Months before the kidnapping, the ambitious mafioso had taken over day-to-day running of the Cosa Nostra after his mentor, Salvatore “Totò” Riina, was arrested. But Messina Denaro was forced into hiding later that year following a deadly wave of bombings against Cosa Nostra targets in Rome, Florence and Milan.
The Mafia boss was convicted in absentia and sentenced to life in prison for the bomb attacks, the victims of which included leading prosecuting judges Giovanni Falcone and Paolo Borsellino.
Where had he been for hiding for 30 years?
Messina Denaro “was widely speculated to have fled abroad, undergone plastic surgery to have changed his face, or even died in secrecy”, said the Financial Times (FT)..
But investigators finally tracked him after “wiretapped relatives” let slip that he was suffering from liver cancer, The Times's Kington reported, “which led to a search through health records for a sufferer that matched his profile”.
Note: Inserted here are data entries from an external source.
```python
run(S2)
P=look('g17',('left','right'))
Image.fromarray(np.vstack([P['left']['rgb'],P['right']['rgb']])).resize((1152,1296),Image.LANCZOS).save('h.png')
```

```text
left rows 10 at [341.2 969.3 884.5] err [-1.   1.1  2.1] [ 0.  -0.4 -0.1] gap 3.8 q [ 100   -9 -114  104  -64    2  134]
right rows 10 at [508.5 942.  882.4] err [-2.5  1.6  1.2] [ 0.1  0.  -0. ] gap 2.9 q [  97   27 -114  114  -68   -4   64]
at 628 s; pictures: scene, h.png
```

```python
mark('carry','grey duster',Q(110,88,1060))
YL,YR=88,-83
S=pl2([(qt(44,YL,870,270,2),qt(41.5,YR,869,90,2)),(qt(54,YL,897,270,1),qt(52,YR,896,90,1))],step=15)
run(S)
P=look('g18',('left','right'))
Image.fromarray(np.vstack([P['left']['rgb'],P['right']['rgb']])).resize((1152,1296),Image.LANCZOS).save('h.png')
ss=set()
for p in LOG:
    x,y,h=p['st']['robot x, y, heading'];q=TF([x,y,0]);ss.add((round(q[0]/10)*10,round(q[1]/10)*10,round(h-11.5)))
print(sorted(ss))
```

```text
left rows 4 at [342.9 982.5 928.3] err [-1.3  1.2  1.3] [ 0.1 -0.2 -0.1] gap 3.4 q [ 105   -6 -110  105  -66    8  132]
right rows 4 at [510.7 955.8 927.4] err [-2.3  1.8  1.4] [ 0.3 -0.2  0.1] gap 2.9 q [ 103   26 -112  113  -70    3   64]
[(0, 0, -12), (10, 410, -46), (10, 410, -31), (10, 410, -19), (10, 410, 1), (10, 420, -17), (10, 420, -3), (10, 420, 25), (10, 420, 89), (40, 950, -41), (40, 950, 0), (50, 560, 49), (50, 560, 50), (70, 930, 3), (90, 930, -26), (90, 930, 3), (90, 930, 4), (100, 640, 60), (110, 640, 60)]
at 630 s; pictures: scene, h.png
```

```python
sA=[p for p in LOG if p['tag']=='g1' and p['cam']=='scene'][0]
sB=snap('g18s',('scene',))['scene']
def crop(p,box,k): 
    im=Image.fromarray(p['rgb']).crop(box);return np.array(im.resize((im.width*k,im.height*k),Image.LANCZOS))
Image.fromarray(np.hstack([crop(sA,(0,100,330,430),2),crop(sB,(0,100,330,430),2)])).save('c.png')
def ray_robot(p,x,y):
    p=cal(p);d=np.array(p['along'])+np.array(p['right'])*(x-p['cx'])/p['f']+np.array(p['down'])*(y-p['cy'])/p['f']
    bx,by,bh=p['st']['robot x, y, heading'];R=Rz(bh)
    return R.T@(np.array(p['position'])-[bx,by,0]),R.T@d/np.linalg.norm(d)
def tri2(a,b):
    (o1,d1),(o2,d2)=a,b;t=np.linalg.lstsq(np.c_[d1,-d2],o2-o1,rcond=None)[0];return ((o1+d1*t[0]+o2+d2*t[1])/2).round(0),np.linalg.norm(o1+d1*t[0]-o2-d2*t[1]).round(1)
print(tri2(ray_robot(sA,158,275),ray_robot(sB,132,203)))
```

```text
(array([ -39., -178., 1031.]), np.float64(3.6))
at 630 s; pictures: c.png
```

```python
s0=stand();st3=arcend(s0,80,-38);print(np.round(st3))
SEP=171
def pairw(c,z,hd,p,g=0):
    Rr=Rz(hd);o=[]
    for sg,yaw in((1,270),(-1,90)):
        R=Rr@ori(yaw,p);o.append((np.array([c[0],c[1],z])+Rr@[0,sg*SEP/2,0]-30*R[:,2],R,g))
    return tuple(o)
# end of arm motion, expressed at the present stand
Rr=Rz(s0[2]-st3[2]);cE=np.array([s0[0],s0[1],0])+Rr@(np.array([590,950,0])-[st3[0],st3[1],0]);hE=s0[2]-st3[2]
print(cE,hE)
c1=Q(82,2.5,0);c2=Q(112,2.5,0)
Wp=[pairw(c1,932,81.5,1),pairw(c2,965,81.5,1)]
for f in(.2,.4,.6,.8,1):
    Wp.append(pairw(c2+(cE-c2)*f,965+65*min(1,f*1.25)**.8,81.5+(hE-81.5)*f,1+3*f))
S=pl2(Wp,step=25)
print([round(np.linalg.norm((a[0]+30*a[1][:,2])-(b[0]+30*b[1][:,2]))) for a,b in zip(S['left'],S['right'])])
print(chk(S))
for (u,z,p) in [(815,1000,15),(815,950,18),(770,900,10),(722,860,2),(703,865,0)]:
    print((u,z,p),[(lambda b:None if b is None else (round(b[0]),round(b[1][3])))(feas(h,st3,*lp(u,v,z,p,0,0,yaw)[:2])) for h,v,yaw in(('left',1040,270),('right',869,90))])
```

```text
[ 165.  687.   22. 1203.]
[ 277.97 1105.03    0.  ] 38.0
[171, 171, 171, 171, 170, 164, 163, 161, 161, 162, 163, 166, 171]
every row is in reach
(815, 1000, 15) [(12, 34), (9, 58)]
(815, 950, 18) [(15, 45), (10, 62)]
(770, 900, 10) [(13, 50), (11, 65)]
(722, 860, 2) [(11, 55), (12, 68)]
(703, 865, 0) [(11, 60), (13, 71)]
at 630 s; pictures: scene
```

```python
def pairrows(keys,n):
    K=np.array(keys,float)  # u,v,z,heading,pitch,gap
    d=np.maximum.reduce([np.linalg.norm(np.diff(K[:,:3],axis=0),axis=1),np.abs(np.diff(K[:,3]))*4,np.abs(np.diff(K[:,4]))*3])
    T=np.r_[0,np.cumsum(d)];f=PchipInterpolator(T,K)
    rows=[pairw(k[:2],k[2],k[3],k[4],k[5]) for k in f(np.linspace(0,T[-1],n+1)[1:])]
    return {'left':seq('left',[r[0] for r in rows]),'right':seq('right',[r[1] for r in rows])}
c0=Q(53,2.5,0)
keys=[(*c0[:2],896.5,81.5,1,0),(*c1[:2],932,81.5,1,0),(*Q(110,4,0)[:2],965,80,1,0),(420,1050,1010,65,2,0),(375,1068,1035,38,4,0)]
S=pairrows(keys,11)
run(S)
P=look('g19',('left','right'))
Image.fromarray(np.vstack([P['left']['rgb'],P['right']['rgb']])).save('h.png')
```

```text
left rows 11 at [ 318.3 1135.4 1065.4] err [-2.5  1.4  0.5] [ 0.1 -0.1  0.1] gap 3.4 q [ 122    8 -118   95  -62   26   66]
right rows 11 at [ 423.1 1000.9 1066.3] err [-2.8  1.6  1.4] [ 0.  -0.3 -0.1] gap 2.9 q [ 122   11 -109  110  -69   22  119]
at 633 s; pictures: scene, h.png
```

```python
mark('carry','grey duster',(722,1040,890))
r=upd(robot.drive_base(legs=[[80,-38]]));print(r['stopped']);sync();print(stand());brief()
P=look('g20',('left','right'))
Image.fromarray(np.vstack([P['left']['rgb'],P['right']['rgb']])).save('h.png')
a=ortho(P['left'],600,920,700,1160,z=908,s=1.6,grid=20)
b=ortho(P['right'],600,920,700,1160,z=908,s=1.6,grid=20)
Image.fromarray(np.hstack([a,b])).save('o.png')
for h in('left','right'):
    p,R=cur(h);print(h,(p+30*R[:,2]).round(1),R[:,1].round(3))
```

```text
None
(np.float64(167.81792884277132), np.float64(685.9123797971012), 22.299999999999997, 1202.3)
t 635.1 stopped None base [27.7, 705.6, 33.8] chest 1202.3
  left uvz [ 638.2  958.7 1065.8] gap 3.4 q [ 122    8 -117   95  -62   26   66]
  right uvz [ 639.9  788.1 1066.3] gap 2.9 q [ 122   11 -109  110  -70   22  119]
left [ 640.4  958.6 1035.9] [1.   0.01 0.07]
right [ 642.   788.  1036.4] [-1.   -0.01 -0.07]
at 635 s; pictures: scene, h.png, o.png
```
The fugative gangster’s ability to stay one step ahead of the authorities “had been a continuing embarrassment for magistrates and police”, added Kington. Investigators believe he moved between secret addresses in western Sicily, maintaining a luxurious lifestyle and fathering a daughter, “while enjoying the protection of a huge network of supporters and profiting from his cut from corrupt wind farm deals” in the region.
The Mafia “may fight among themselves in bloody turf wars”, said The Sun, “but they always band together when against the state”. And “when a fellow member is on the run, it is customary to help them evade capture”.
What does his arrest mean for Italy?
Messina Denaro was “the last of the generation of powerful bosses” that “symbolised the power and reach of the Mafia” in its heyday, said the FT. His “ability to evade arrest made him a symbol of the resilience of the Cosa Nostra even as its actual power and clout faded”.
Following his detainment on Monday morning, Italy’s new prime minister Giorgia Meloni immediately flew to Palermo to hail the “great victory for the state that does not give up in the face of the Mafia”.
University of Essex criminology professor Anna Sergi told the FT that Denaro had become “a mythological figure”.
“As long as the boss is unattainable, and no one can catch him, it means that the Costra Nostra spark is still alive. This feels like closure to most people in Italy,” Sergi said.